It’s nearly over (or it might be by now), mainly because Keir Starmer doesn’t seem able to drop the Thatcherite acronym TINA (“there is no alternative”) and accept that, actually, there is, and that he needs to get on board with the changes many of us thought we were going to see after the 2024 election. I, for one, am massively disappointed.

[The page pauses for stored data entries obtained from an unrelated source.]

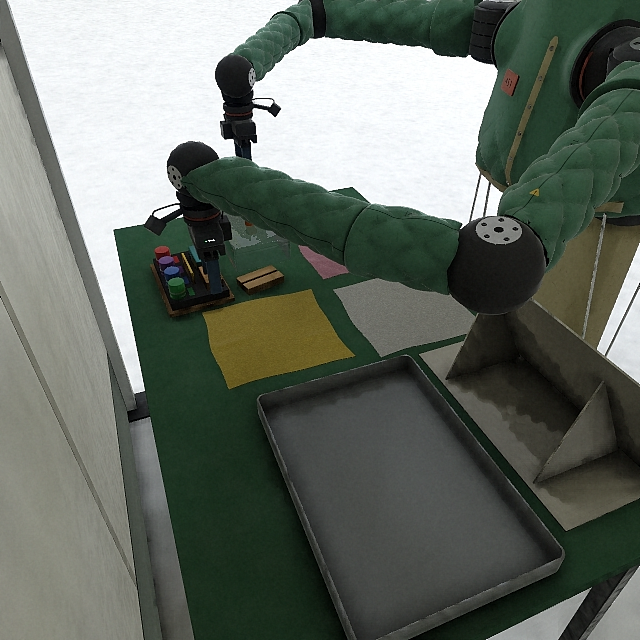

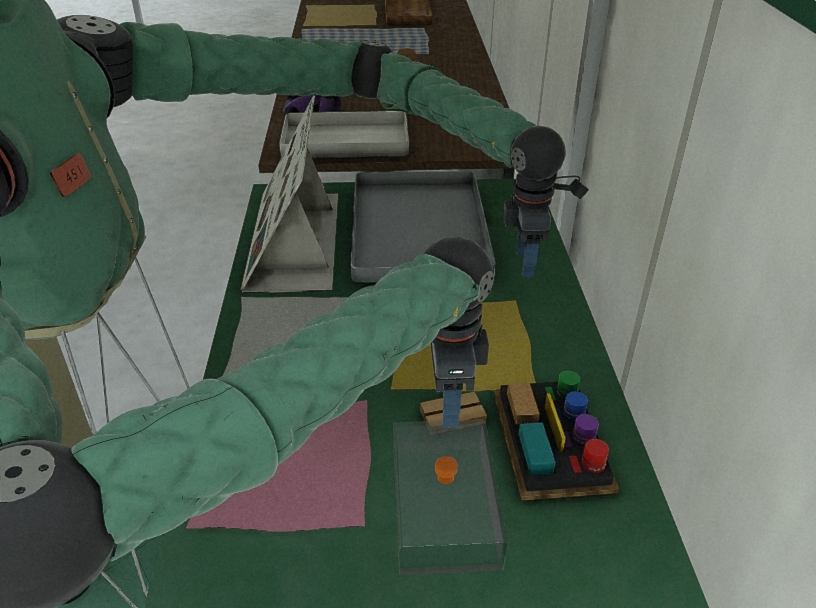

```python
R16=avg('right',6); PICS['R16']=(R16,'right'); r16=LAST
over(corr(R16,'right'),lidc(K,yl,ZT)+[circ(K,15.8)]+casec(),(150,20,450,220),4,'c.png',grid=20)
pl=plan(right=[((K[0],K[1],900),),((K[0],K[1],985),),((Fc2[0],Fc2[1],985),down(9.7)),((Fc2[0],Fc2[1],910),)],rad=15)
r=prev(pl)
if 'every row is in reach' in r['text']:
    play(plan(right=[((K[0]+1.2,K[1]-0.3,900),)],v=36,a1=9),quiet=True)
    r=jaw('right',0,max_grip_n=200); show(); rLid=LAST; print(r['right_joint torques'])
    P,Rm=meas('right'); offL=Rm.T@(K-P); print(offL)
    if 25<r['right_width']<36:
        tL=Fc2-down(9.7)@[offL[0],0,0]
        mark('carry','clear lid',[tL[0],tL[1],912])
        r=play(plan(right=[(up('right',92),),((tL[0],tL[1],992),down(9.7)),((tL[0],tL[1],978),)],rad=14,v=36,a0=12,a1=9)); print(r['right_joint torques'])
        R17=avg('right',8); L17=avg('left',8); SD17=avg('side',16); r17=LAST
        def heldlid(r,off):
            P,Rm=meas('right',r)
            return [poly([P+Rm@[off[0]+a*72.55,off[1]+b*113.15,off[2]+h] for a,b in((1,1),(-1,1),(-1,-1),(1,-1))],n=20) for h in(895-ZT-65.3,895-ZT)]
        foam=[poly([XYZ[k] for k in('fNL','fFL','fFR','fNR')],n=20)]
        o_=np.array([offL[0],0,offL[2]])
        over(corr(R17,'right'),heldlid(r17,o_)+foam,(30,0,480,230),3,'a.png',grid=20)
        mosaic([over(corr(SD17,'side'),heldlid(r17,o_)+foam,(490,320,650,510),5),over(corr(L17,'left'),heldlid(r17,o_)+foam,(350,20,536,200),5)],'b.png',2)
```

I know local elections aren’t really the forum for serious, big-picture debate but, if it’s not going to come from the top, grassroots politics has to be the instigator. As Arlo Guthrie wittered away in the seminal Alice’s Restaurant; well, to be honest I can’t remember the exact line but it was something along the lines of: “If one person a day says it, they’ll think he’s a loony but if fifty people… it’s a movement.”
Power to the people appears to be a thing of the past and it’s hard to see how us common folk can make any difference, even if it’s something like food and diet that affects us all, when the ‘powers that be’ don’t seem to give a damn about it.
Back in 2020, Boris Johnson and Michael Gove commissioned Henry Dimbleby to research and write a National Food Strategy only to ditch it because man-of-the-people Johnson thought it inevitable that it would lead to more taxes on the ‘working man’. That’s probably the closest we’ve got and, in the meantime, things have only got worse.
Maybe it’s the parlous state of the nation’s finances making council litter pickers unaffordable but, if you can judge the nation’s diet and health by what gets thrown out of car windows, we’re really not in a good place.
Ignoring hydrogen sulphide and glyphosate poisoning, estimates of the cost of the UK’s diet range from £120 to £250 billion (approximately 5–10% of GDP). The problem is that those are largely hidden costs. No one knows how much glyphosate-related cancer claims (definitely according to American courts) or diet-related diabetes are costing the NHS and the workplace but, if we don’t acknowledge it, we certainly won’t do anything about it.